I'm eight, looking at myself from above I look homeless. She wouldn't brush my hair she wouldn't dress me it was all up to me, and I was eight so. She put me on a plane in tears I didn't want to go I didn't even know him.
"Mommy please I want to stay with you." I pleaded with her on a constant historical loop with no avail.
"Harlow you need to have a father in your life I can't , I just can't anymore." She stated point blank with no emotion what so ever. As I stepped off the plane I expected to see my dad but he wasn't there instead his wife whom I had met once before was there looking bored. That was the start to this life that was the first time I felt numb and the first time I felt really alone. That was also the last day I ever saw my mother.

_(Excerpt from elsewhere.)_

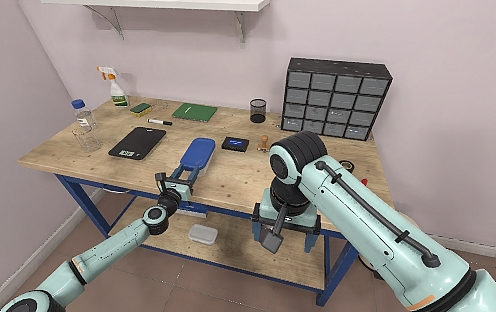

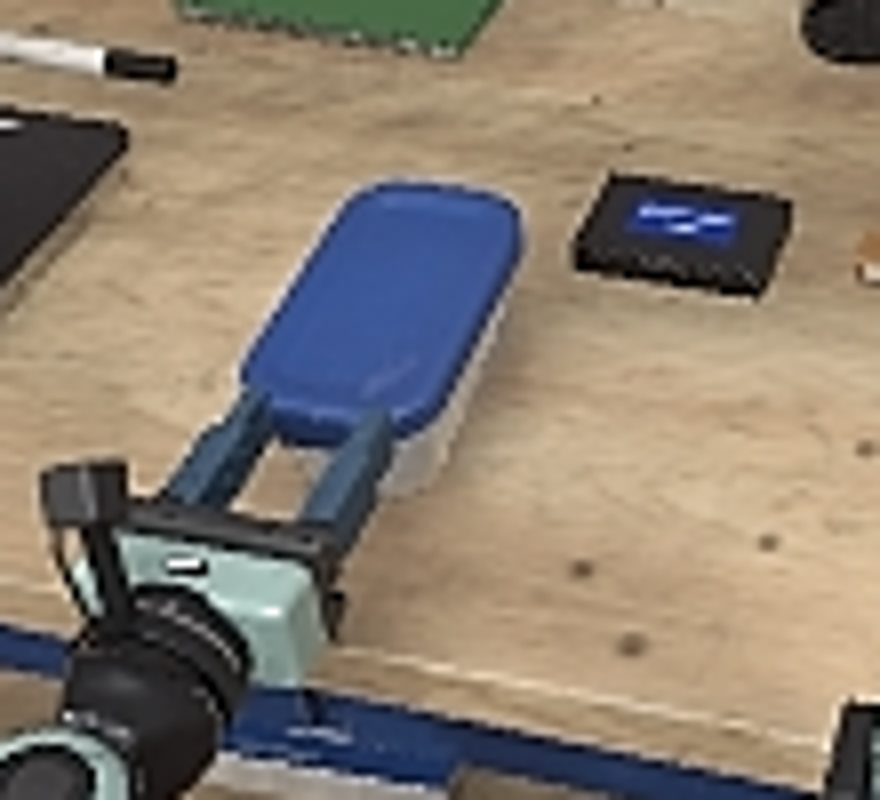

I wake to the constant vibration of my phone alarm at six am. I have a full day of classes today and after I'm going to try and find a job. I by pas the shower today just sliding my tattered jeans up my legs and tossing a hoodie over my bra. Looking in the mirror my hair is in a pile of rats nests on top of my head and the circles under my eyes aren't fading in the slightest.
"Oh well" I tell myself.
My first class starts at seven fifteen, buts it's across campus so I slip my feet in my black converse and grab my book bag. I take the steps two at a time, to save time.as I reach the bottom I see him waiting right outside the glass doors.he is here everyday to walk with me to my first class no matter the time. I see him before he sees me, and I stop to admire him from a small distance. The temperature is starting to cool down, especially in the early mornings and after the sun falls. He is perched up against one of the building pillars. Eyes transfixed on the sidewalk, hands shoved into his tighter than mine black pants. Torso clad in a hoodie and plaid jacket combo. His curls spilling over his brow line as he furrows them at the ground. I stare taking in every detail that is until I notice his stare has moved from the ever so interesting sidewalk and locked on to mine. His serious look turns to a telling smirk radiating cockiness.  Knowing full well he caught me checking him out I smile as best I can, and continue my short walk to him.

  "You know love it's not polite to stare."
He comments as I reach him.

"Rubbish"
I mock him in my ridiculous attempt at an accent.
"You look like shit low, do you own a brush ?"
He continues to be an ass.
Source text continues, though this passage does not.